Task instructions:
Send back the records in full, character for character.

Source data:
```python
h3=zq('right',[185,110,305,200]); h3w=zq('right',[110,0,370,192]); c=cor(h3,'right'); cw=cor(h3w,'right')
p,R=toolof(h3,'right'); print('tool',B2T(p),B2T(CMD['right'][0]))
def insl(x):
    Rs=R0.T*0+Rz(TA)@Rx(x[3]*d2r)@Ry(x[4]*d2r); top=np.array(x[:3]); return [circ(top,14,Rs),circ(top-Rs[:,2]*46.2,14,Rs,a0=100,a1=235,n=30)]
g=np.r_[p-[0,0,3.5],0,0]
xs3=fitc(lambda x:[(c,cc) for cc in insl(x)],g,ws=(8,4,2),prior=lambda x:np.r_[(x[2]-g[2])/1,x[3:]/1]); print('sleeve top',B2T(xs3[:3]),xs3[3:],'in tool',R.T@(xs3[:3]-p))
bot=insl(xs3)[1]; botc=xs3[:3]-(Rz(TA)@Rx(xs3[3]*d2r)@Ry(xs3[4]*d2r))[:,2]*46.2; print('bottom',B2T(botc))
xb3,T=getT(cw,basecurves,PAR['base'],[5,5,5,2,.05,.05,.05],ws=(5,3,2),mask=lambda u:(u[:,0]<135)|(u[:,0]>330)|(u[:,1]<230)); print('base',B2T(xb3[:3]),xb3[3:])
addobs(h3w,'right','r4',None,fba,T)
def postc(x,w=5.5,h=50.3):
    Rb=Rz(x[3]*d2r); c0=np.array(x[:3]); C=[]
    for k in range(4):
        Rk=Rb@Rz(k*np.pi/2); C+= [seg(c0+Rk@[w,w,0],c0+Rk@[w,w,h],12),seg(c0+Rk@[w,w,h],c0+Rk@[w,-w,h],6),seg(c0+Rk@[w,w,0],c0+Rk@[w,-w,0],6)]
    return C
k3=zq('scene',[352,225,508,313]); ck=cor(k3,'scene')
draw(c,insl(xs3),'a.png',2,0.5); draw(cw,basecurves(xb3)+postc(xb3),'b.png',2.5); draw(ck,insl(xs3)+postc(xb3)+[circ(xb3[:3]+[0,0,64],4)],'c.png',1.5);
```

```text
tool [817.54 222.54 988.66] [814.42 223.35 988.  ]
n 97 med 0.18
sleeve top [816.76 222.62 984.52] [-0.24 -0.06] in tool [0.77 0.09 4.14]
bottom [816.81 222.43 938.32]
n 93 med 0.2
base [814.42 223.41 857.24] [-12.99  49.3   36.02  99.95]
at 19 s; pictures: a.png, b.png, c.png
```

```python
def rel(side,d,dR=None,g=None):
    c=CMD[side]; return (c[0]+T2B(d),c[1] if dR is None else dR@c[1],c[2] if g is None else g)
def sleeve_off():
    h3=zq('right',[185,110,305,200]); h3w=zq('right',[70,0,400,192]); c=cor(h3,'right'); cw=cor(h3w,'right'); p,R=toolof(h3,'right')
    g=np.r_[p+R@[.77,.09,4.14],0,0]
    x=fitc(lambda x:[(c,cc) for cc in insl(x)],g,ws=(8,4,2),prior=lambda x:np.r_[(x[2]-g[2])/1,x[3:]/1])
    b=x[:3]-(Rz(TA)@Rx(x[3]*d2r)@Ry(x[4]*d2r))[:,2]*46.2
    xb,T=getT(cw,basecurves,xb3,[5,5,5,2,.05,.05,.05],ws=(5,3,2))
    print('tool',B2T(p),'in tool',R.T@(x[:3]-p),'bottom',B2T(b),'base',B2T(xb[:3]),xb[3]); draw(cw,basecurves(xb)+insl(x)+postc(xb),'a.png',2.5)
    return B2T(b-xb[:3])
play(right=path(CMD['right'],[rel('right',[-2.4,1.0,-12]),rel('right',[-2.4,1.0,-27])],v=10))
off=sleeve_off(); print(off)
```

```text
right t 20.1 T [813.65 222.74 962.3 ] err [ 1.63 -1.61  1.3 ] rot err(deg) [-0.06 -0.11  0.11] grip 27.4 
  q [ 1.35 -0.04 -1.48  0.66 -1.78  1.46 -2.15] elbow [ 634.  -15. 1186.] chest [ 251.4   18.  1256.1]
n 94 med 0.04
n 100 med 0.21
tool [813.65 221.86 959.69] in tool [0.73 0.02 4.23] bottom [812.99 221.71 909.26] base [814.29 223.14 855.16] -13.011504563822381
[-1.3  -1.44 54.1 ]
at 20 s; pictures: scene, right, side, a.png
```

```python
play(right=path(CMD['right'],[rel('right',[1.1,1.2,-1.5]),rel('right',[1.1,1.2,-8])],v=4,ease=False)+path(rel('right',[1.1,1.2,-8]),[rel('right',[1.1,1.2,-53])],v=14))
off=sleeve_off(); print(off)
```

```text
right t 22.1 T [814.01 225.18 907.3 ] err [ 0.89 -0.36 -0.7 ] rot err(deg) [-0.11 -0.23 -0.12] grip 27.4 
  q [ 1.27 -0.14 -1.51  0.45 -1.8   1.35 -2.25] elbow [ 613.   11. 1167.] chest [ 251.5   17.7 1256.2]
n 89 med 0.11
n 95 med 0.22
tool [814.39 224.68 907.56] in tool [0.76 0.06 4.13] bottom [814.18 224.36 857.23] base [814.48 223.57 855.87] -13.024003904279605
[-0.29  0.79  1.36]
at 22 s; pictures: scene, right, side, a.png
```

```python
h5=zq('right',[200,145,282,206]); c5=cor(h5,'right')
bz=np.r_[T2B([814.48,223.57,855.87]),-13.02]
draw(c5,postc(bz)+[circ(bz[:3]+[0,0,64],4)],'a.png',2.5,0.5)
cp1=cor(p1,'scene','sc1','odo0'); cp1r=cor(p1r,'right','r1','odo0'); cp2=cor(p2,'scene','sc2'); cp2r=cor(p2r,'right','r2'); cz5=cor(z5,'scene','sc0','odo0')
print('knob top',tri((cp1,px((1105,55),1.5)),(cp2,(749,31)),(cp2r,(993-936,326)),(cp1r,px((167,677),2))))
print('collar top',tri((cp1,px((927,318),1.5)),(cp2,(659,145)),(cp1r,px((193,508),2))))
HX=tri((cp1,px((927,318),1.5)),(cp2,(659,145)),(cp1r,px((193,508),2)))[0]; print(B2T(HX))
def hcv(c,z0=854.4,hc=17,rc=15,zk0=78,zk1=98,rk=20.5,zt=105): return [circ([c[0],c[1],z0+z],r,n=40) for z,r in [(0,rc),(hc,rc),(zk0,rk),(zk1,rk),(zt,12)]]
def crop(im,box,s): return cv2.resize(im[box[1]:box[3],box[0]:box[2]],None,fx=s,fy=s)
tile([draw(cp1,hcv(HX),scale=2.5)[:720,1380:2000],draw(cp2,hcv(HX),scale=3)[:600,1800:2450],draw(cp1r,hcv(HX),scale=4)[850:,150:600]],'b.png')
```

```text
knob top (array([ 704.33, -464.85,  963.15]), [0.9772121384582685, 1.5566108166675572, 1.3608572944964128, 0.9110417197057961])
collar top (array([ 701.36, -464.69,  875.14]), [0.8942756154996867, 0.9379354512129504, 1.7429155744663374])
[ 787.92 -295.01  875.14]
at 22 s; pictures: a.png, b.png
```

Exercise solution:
```python
h3=zq('right',[185,110,305,200]); h3w=zq('right',[110,0,370,192]); c=cor(h3,'right'); cw=cor(h3w,'right')
p,R=toolof(h3,'right'); print('tool',B2T(p),B2T(CMD['right'][0]))
def insl(x):
    Rs=R0.T*0+Rz(TA)@Rx(x[3]*d2r)@Ry(x[4]*d2r); top=np.array(x[:3]); return [circ(top,14,Rs),circ(top-Rs[:,2]*46.2,14,Rs,a0=100,a1=235,n=30)]
g=np.r_[p-[0,0,3.5],0,0]
xs3=fitc(lambda x:[(c,cc) for cc in insl(x)],g,ws=(8,4,2),prior=lambda x:np.r_[(x[2]-g[2])/1,x[3:]/1]); print('sleeve top',B2T(xs3[:3]),xs3[3:],'in tool',R.T@(xs3[:3]-p))
bot=insl(xs3)[1]; botc=xs3[:3]-(Rz(TA)@Rx(xs3[3]*d2r)@Ry(xs3[4]*d2r))[:,2]*46.2; print('bottom',B2T(botc))
xb3,T=getT(cw,basecurves,PAR['base'],[5,5,5,2,.05,.05,.05],ws=(5,3,2),mask=lambda u:(u[:,0]<135)|(u[:,0]>330)|(u[:,1]<230)); print('base',B2T(xb3[:3]),xb3[3:])
addobs(h3w,'right','r4',None,fba,T)
def postc(x,w=5.5,h=50.3):
    Rb=Rz(x[3]*d2r); c0=np.array(x[:3]); C=[]
    for k in range(4):
        Rk=Rb@Rz(k*np.pi/2); C+= [seg(c0+Rk@[w,w,0],c0+Rk@[w,w,h],12),seg(c0+Rk@[w,w,h],c0+Rk@[w,-w,h],6),seg(c0+Rk@[w,w,0],c0+Rk@[w,-w,0],6)]
    return C
k3=zq('scene',[352,225,508,313]); ck=cor(k3,'scene')
draw(c,insl(xs3),'a.png',2,0.5); draw(cw,basecurves(xb3)+postc(xb3),'b.png',2.5); draw(ck,insl(xs3)+postc(xb3)+[circ(xb3[:3]+[0,0,64],4)],'c.png',1.5);
```

```text
tool [817.54 222.54 988.66] [814.42 223.35 988.  ]
n 97 med 0.18
sleeve top [816.76 222.62 984.52] [-0.24 -0.06] in tool [0.77 0.09 4.14]
bottom [816.81 222.43 938.32]
n 93 med 0.2
base [814.42 223.41 857.24] [-12.99  49.3   36.02  99.95]
at 19 s; pictures: a.png, b.png, c.png
```

```python
def rel(side,d,dR=None,g=None):
    c=CMD[side]; return (c[0]+T2B(d),c[1] if dR is None else dR@c[1],c[2] if g is None else g)
def sleeve_off():
    h3=zq('right',[185,110,305,200]); h3w=zq('right',[70,0,400,192]); c=cor(h3,'right'); cw=cor(h3w,'right'); p,R=toolof(h3,'right')
    g=np.r_[p+R@[.77,.09,4.14],0,0]
    x=fitc(lambda x:[(c,cc) for cc in insl(x)],g,ws=(8,4,2),prior=lambda x:np.r_[(x[2]-g[2])/1,x[3:]/1])
    b=x[:3]-(Rz(TA)@Rx(x[3]*d2r)@Ry(x[4]*d2r))[:,2]*46.2
    xb,T=getT(cw,basecurves,xb3,[5,5,5,2,.05,.05,.05],ws=(5,3,2))
    print('tool',B2T(p),'in tool',R.T@(x[:3]-p),'bottom',B2T(b),'base',B2T(xb[:3]),xb[3]); draw(cw,basecurves(xb)+insl(x)+postc(xb),'a.png',2.5)
    return B2T(b-xb[:3])
play(right=path(CMD['right'],[rel('right',[-2.4,1.0,-12]),rel('right',[-2.4,1.0,-27])],v=10))
off=sleeve_off(); print(off)
```

```text
right t 20.1 T [813.65 222.74 962.3 ] err [ 1.63 -1.61  1.3 ] rot err(deg) [-0.06 -0.11  0.11] grip 27.4 
  q [ 1.35 -0.04 -1.48  0.66 -1.78  1.46 -2.15] elbow [ 634.  -15. 1186.] chest [ 251.4   18.  1256.1]
n 94 med 0.04
n 100 med 0.21
tool [813.65 221.86 959.69] in tool [0.73 0.02 4.23] bottom [812.99 221.71 909.26] base [814.29 223.14 855.16] -13.011504563822381
[-1.3  -1.44 54.1 ]
at 20 s; pictures: scene, right, side, a.png
```

```python
play(right=path(CMD['right'],[rel('right',[1.1,1.2,-1.5]),rel('right',[1.1,1.2,-8])],v=4,ease=False)+path(rel('right',[1.1,1.2,-8]),[rel('right',[1.1,1.2,-53])],v=14))
off=sleeve_off(); print(off)
```

```text
right t 22.1 T [814.01 225.18 907.3 ] err [ 0.89 -0.36 -0.7 ] rot err(deg) [-0.11 -0.23 -0.12] grip 27.4 
  q [ 1.27 -0.14 -1.51  0.45 -1.8   1.35 -2.25] elbow [ 613.   11. 1167.] chest [ 251.5   17.7 1256.2]
n 89 med 0.11
n 95 med 0.22
tool [814.39 224.68 907.56] in tool [0.76 0.06 4.13] bottom [814.18 224.36 857.23] base [814.48 223.57 855.87] -13.024003904279605
[-0.29  0.79  1.36]
at 22 s; pictures: scene, right, side, a.png
```

```python
h5=zq('right',[200,145,282,206]); c5=cor(h5,'right')
bz=np.r_[T2B([814.48,223.57,855.87]),-13.02]
draw(c5,postc(bz)+[circ(bz[:3]+[0,0,64],4)],'a.png',2.5,0.5)
cp1=cor(p1,'scene','sc1','odo0'); cp1r=cor(p1r,'right','r1','odo0'); cp2=cor(p2,'scene','sc2'); cp2r=cor(p2r,'right','r2'); cz5=cor(z5,'scene','sc0','odo0')
print('knob top',tri((cp1,px((1105,55),1.5)),(cp2,(749,31)),(cp2r,(993-936,326)),(cp1r,px((167,677),2))))
print('collar top',tri((cp1,px((927,318),1.5)),(cp2,(659,145)),(cp1r,px((193,508),2))))
HX=tri((cp1,px((927,318),1.5)),(cp2,(659,145)),(cp1r,px((193,508),2)))[0]; print(B2T(HX))
def hcv(c,z0=854.4,hc=17,rc=15,zk0=78,zk1=98,rk=20.5,zt=105): return [circ([c[0],c[1],z0+z],r,n=40) for z,r in [(0,rc),(hc,rc),(zk0,rk),(zk1,rk),(zt,12)]]
def crop(im,box,s): return cv2.resize(im[box[1]:box[3],box[0]:box[2]],None,fx=s,fy=s)
tile([draw(cp1,hcv(HX),scale=2.5)[:720,1380:2000],draw(cp2,hcv(HX),scale=3)[:600,1800:2450],draw(cp1r,hcv(HX),scale=4)[850:,150:600]],'b.png')
```

```text
knob top (array([ 704.33, -464.85,  963.15]), [0.9772121384582685, 1.5566108166675572, 1.3608572944964128, 0.9110417197057961])
collar top (array([ 701.36, -464.69,  875.14]), [0.8942756154996867, 0.9379354512129504, 1.7429155744663374])
[ 787.92 -295.01  875.14]
at 22 s; pictures: a.png, b.png
```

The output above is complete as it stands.